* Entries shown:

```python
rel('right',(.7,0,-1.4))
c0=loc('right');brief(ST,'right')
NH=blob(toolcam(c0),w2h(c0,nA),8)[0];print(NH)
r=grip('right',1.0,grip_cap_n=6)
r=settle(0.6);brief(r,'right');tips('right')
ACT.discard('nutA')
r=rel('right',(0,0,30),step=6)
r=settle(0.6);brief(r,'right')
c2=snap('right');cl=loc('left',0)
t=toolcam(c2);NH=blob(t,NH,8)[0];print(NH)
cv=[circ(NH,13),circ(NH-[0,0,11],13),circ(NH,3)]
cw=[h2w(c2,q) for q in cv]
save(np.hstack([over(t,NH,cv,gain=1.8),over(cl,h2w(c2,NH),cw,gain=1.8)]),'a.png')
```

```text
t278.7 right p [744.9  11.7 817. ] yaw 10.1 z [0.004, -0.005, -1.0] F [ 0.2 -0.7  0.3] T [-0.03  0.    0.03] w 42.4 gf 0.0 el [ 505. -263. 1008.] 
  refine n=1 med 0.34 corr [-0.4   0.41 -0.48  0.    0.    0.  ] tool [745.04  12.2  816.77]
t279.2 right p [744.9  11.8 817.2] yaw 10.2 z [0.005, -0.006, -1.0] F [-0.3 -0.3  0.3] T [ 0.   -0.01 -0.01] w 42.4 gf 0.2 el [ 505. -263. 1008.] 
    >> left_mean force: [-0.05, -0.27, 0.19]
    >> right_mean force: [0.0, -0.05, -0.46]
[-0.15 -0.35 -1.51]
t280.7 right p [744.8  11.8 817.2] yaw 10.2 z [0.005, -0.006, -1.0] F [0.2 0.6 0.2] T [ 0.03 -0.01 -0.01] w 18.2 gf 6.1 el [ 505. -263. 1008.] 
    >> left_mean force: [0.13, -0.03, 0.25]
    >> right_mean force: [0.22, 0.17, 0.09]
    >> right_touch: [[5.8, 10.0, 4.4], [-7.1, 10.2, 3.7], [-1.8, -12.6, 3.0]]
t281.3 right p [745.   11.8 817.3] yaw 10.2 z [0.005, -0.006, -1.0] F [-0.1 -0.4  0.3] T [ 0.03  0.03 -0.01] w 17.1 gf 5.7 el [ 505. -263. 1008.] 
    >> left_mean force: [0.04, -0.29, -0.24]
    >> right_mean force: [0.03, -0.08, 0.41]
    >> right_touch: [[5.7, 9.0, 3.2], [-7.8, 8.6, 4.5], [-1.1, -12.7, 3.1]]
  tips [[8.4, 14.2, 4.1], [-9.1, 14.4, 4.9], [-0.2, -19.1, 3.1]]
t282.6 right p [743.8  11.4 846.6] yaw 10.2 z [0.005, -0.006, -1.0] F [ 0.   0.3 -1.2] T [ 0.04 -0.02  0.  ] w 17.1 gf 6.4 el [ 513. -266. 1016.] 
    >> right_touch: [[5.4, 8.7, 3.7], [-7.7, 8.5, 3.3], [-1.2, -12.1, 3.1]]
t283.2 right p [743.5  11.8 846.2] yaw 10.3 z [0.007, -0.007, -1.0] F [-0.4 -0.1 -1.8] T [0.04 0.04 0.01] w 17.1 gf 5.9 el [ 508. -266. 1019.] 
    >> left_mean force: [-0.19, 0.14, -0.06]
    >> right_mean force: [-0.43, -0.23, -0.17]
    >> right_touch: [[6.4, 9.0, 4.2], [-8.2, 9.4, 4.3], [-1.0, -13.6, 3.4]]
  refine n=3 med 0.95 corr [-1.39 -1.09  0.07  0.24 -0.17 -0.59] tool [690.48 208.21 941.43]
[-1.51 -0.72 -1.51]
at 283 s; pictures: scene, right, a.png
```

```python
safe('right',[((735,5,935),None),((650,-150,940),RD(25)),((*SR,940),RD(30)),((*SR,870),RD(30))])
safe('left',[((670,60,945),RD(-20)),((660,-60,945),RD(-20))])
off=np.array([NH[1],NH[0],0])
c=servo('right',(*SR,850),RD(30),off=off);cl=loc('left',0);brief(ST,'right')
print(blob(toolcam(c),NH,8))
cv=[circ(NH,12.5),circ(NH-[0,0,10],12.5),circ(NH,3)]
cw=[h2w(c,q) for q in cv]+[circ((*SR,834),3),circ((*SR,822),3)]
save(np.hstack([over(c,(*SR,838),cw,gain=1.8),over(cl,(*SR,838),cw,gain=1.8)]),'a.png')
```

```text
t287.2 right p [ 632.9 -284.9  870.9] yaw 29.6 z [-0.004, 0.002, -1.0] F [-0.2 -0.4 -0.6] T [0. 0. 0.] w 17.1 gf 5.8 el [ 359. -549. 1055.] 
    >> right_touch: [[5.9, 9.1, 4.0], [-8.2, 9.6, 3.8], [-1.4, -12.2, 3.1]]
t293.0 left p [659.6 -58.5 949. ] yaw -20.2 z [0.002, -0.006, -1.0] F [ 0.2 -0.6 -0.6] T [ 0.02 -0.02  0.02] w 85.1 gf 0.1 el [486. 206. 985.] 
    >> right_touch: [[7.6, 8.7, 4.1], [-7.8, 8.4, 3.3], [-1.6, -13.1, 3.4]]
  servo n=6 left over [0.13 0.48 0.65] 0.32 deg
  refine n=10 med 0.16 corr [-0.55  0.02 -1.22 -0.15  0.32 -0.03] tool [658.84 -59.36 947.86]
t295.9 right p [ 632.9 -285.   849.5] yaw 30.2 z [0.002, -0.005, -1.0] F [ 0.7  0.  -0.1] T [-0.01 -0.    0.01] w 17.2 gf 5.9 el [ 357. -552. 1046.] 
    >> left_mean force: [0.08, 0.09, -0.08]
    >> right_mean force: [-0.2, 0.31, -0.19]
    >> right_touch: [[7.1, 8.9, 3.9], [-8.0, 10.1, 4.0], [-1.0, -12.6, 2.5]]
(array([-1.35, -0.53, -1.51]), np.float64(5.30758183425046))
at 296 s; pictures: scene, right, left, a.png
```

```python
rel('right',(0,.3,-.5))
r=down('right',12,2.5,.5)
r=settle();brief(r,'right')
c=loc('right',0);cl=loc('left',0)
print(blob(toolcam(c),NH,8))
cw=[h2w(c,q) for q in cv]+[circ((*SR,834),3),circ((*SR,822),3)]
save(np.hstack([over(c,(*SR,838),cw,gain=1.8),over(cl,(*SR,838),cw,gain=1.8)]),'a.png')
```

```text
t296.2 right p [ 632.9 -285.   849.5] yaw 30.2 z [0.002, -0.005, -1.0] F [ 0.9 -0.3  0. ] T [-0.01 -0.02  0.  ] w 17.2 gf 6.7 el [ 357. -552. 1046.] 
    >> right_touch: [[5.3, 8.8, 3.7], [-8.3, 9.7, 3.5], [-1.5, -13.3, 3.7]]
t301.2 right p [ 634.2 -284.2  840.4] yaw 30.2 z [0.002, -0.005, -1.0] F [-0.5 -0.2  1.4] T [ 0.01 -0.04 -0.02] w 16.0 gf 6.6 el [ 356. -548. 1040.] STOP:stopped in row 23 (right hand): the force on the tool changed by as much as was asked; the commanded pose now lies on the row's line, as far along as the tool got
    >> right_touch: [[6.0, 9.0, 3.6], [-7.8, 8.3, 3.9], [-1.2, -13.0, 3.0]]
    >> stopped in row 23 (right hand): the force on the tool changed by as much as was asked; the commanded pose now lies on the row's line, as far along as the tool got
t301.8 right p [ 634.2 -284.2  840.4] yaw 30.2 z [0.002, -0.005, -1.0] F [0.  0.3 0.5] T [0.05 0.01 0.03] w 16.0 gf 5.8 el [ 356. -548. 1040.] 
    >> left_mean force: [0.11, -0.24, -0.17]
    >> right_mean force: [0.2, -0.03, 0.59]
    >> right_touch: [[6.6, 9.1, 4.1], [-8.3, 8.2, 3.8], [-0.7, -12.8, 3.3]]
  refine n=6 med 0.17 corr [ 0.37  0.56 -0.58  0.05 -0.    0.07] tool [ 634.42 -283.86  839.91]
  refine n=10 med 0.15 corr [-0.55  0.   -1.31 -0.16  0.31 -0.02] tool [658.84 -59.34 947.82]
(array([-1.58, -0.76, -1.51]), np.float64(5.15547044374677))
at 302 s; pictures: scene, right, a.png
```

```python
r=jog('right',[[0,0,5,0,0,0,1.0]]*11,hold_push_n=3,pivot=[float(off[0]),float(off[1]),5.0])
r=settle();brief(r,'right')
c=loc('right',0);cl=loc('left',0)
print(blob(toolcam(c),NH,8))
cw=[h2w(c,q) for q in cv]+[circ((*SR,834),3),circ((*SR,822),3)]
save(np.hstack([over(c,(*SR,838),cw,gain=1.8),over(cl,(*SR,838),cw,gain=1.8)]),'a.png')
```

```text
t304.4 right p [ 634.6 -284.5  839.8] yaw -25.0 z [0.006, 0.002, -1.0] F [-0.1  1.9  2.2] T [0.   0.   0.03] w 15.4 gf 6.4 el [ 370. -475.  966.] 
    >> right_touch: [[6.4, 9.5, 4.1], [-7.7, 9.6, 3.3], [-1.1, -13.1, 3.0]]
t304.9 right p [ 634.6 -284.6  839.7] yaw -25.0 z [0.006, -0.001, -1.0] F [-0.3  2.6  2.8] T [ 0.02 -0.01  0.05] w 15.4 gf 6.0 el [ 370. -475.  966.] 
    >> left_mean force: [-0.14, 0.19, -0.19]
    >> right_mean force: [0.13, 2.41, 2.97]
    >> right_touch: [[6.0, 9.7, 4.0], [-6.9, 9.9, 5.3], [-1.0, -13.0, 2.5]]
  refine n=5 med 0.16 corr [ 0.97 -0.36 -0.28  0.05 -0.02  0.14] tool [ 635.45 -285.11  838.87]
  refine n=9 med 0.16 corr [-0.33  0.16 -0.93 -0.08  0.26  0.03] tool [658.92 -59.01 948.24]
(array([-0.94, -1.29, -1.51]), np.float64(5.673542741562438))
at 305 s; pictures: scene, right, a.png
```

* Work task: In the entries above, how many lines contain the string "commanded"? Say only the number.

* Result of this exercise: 2